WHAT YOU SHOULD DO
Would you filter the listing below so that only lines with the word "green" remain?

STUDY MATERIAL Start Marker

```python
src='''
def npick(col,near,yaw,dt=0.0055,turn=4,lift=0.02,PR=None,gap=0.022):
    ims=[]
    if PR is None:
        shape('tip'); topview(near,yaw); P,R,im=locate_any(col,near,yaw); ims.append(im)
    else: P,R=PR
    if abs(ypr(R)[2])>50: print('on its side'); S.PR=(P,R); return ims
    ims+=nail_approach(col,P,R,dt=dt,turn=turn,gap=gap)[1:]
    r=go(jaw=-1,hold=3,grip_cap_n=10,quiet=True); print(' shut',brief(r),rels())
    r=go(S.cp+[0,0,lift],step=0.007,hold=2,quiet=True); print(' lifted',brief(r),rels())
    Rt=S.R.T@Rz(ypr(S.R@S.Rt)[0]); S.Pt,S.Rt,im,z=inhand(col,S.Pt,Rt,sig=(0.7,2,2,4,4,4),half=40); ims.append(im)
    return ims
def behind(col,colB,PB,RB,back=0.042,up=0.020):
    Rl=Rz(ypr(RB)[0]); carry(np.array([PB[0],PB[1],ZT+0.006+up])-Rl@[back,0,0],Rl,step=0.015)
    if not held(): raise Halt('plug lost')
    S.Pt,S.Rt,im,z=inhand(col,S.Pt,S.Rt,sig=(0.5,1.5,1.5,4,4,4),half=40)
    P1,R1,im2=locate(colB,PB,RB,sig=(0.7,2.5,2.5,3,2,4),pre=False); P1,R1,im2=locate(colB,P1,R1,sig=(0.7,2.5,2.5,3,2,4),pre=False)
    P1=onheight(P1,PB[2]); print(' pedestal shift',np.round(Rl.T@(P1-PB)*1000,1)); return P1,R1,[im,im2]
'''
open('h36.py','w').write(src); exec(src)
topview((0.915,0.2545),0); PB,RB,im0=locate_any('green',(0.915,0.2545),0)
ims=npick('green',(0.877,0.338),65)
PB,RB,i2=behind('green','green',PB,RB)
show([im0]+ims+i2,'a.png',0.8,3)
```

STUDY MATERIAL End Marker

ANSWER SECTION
topview((0.915,0.2545),0); PB,RB,im0=locate_any('green',(0.915,0.2545),0)
ims=npick('green',(0.877,0.338),65)
PB,RB,i2=behind('green','green',PB,RB)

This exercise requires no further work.